As in that incident, this week's scrap triggered heated reactions among ordinary Chinese who were incensed by the U.S. surveillance of its shores and proud of China's forceful action.
"What happened proves that whoever has stronger fists, his word is truth," an Internet user from Zhengzhou in Henan province posted on the Web site163.com.
Ross said that such military confrontations could stoke nationalism in both countries.
"There is a risk that doing something like this can inflame public opinion in the United States as well as China," he said.
The Pentagon said the incident was only one of a half-dozen "increasingly aggressive" acts against the Impeccable and a sister ship, the Victorious — which included flybys by Chinese surveillance planes — since last Wednesday.
U.S. naval ships and China's sizable submarine fleet sometimes play cat and mouse as they take each other's measure. In October 2006, a Chinese submarine stalked the USS Kitty Hawk aircraft carrier near Hawaii and surfaced within firing range of its torpedoes before being detected.

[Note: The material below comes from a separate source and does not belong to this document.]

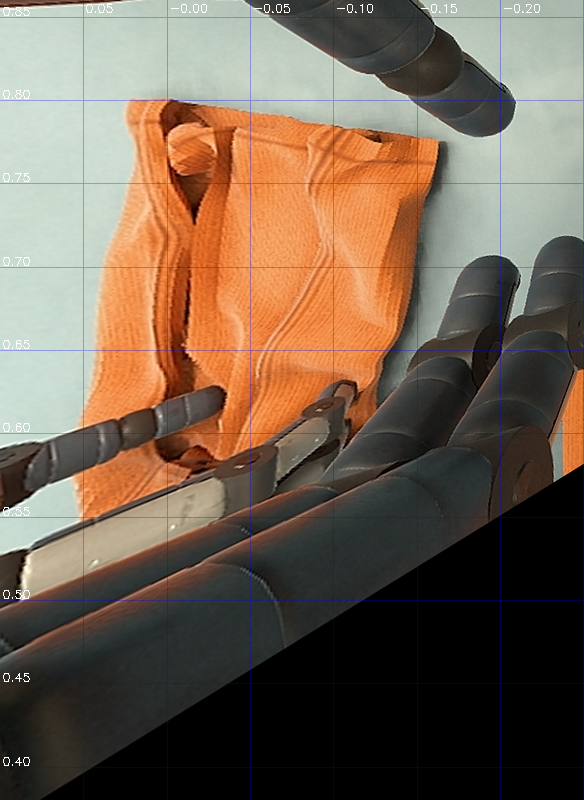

In November 2007, China canceled a port call by the Kitty Hawk and several escort ships in Hong Kong. In response, the Pentagon ordered the carrier group to sail through the choppy, shallow Taiwan Strait, the first time that an American carrier group had made the transit since 2002.
China voiced "grave concern" about the passage but didn't claim at that time that U.S. naval ships had to stay outside the 200-mile limit.
The Taiwan Strait, which is barely 100 miles wide at one point, is a potential military flash point. Mainland China claims Taiwan as a renegade province, and says it has the right to seize control of the independently governed island.